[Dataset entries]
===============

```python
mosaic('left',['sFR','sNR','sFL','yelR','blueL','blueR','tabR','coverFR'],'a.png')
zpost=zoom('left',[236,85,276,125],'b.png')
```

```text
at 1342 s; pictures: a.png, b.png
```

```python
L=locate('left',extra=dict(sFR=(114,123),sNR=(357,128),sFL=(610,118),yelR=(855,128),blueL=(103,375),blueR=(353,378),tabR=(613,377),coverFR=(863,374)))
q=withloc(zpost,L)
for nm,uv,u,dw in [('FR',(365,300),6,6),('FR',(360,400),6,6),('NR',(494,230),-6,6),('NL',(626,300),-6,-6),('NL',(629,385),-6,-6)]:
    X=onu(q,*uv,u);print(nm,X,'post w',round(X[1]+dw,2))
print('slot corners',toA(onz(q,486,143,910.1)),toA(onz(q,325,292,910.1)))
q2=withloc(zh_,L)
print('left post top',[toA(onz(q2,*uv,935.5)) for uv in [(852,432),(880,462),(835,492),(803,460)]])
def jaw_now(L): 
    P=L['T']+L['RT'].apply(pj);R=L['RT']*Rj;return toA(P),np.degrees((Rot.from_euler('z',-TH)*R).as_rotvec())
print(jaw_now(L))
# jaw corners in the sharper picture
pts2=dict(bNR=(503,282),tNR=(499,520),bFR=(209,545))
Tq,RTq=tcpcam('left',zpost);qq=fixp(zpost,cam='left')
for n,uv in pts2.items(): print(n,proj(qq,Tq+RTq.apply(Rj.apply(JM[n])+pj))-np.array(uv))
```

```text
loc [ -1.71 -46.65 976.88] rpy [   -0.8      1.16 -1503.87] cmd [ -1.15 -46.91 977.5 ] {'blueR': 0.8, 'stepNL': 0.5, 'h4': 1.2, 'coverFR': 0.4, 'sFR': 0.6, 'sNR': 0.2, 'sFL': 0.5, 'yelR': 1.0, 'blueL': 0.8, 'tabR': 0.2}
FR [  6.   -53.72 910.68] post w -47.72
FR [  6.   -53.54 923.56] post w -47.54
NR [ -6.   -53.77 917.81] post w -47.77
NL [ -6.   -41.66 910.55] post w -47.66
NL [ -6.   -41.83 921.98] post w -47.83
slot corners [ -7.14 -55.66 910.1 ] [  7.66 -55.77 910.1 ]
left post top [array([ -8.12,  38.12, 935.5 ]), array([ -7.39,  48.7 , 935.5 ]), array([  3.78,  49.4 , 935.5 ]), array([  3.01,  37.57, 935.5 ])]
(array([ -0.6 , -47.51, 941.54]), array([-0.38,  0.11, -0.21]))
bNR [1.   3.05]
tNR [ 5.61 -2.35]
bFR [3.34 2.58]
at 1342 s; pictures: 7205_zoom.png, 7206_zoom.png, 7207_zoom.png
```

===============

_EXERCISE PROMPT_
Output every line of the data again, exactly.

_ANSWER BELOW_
```python
mosaic('left',['sFR','sNR','sFL','yelR','blueL','blueR','tabR','coverFR'],'a.png')
zpost=zoom('left',[236,85,276,125],'b.png')
```

```text
at 1342 s; pictures: a.png, b.png
```

```python
L=locate('left',extra=dict(sFR=(114,123),sNR=(357,128),sFL=(610,118),yelR=(855,128),blueL=(103,375),blueR=(353,378),tabR=(613,377),coverFR=(863,374)))
q=withloc(zpost,L)
for nm,uv,u,dw in [('FR',(365,300),6,6),('FR',(360,400),6,6),('NR',(494,230),-6,6),('NL',(626,300),-6,-6),('NL',(629,385),-6,-6)]:
    X=onu(q,*uv,u);print(nm,X,'post w',round(X[1]+dw,2))
print('slot corners',toA(onz(q,486,143,910.1)),toA(onz(q,325,292,910.1)))
q2=withloc(zh_,L)
print('left post top',[toA(onz(q2,*uv,935.5)) for uv in [(852,432),(880,462),(835,492),(803,460)]])
def jaw_now(L): 
    P=L['T']+L['RT'].apply(pj);R=L['RT']*Rj;return toA(P),np.degrees((Rot.from_euler('z',-TH)*R).as_rotvec())
print(jaw_now(L))
# jaw corners in the sharper picture
pts2=dict(bNR=(503,282),tNR=(499,520),bFR=(209,545))
Tq,RTq=tcpcam('left',zpost);qq=fixp(zpost,cam='left')
for n,uv in pts2.items(): print(n,proj(qq,Tq+RTq.apply(Rj.apply(JM[n])+pj))-np.array(uv))
```

```text
loc [ -1.71 -46.65 976.88] rpy [   -0.8      1.16 -1503.87] cmd [ -1.15 -46.91 977.5 ] {'blueR': 0.8, 'stepNL': 0.5, 'h4': 1.2, 'coverFR': 0.4, 'sFR': 0.6, 'sNR': 0.2, 'sFL': 0.5, 'yelR': 1.0, 'blueL': 0.8, 'tabR': 0.2}
FR [  6.   -53.72 910.68] post w -47.72
FR [  6.   -53.54 923.56] post w -47.54
NR [ -6.   -53.77 917.81] post w -47.77
NL [ -6.   -41.66 910.55] post w -47.66
NL [ -6.   -41.83 921.98] post w -47.83
slot corners [ -7.14 -55.66 910.1 ] [  7.66 -55.77 910.1 ]
left post top [array([ -8.12,  38.12, 935.5 ]), array([ -7.39,  48.7 , 935.5 ]), array([  3.78,  49.4 , 935.5 ]), array([  3.01,  37.57, 935.5 ])]
(array([ -0.6 , -47.51, 941.54]), array([-0.38,  0.11, -0.21]))
bNR [1.   3.05]
tNR [ 5.61 -2.35]
bFR [3.34 2.58]
at 1342 s; pictures: 7205_zoom.png, 7206_zoom.png, 7207_zoom.png
```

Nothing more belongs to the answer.